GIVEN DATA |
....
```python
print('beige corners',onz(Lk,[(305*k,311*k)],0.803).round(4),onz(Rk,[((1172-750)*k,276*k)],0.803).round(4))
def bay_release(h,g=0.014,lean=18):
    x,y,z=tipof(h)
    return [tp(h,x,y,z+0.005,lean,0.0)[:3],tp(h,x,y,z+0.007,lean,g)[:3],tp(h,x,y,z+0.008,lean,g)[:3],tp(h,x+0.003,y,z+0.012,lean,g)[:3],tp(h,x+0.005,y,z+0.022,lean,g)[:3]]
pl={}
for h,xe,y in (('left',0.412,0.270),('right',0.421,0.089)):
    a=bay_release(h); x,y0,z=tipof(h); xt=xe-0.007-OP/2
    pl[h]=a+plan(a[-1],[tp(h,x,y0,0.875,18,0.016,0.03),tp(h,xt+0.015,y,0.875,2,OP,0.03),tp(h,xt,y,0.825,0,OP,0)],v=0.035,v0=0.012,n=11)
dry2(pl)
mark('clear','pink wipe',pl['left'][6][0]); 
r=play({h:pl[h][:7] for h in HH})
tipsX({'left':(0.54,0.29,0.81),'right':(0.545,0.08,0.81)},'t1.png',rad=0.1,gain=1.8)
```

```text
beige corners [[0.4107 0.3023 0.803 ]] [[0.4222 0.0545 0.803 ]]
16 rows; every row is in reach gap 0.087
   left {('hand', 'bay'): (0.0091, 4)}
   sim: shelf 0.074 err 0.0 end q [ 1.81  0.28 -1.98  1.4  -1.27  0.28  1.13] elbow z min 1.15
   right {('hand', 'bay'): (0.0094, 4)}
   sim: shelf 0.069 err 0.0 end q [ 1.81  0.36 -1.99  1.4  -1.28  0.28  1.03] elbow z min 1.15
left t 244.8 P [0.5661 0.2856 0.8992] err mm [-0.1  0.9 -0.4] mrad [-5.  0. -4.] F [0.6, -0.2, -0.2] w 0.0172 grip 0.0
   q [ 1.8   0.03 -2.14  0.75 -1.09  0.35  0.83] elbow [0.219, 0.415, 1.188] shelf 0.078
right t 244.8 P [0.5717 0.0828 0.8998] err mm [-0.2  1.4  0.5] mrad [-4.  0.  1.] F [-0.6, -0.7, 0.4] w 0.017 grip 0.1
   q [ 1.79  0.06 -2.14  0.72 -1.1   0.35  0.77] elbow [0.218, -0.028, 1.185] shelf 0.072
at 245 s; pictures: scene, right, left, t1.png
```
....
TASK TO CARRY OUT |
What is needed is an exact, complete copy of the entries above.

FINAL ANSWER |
```python
print('beige corners',onz(Lk,[(305*k,311*k)],0.803).round(4),onz(Rk,[((1172-750)*k,276*k)],0.803).round(4))
def bay_release(h,g=0.014,lean=18):
    x,y,z=tipof(h)
    return [tp(h,x,y,z+0.005,lean,0.0)[:3],tp(h,x,y,z+0.007,lean,g)[:3],tp(h,x,y,z+0.008,lean,g)[:3],tp(h,x+0.003,y,z+0.012,lean,g)[:3],tp(h,x+0.005,y,z+0.022,lean,g)[:3]]
pl={}
for h,xe,y in (('left',0.412,0.270),('right',0.421,0.089)):
    a=bay_release(h); x,y0,z=tipof(h); xt=xe-0.007-OP/2
    pl[h]=a+plan(a[-1],[tp(h,x,y0,0.875,18,0.016,0.03),tp(h,xt+0.015,y,0.875,2,OP,0.03),tp(h,xt,y,0.825,0,OP,0)],v=0.035,v0=0.012,n=11)
dry2(pl)
mark('clear','pink wipe',pl['left'][6][0]); 
r=play({h:pl[h][:7] for h in HH})
tipsX({'left':(0.54,0.29,0.81),'right':(0.545,0.08,0.81)},'t1.png',rad=0.1,gain=1.8)
```

```text
beige corners [[0.4107 0.3023 0.803 ]] [[0.4222 0.0545 0.803 ]]
16 rows; every row is in reach gap 0.087
   left {('hand', 'bay'): (0.0091, 4)}
   sim: shelf 0.074 err 0.0 end q [ 1.81  0.28 -1.98  1.4  -1.27  0.28  1.13] elbow z min 1.15
   right {('hand', 'bay'): (0.0094, 4)}
   sim: shelf 0.069 err 0.0 end q [ 1.81  0.36 -1.99  1.4  -1.28  0.28  1.03] elbow z min 1.15
left t 244.8 P [0.5661 0.2856 0.8992] err mm [-0.1  0.9 -0.4] mrad [-5.  0. -4.] F [0.6, -0.2, -0.2] w 0.0172 grip 0.0
   q [ 1.8   0.03 -2.14  0.75 -1.09  0.35  0.83] elbow [0.219, 0.415, 1.188] shelf 0.078
right t 244.8 P [0.5717 0.0828 0.8998] err mm [-0.2  1.4  0.5] mrad [-4.  0.  1.] F [-0.6, -0.7, 0.4] w 0.017 grip 0.1
   q [ 1.79  0.06 -2.14  0.72 -1.1   0.35  0.77] elbow [0.218, -0.028, 1.185] shelf 0.072
at 245 s; pictures: scene, right, left, t1.png
```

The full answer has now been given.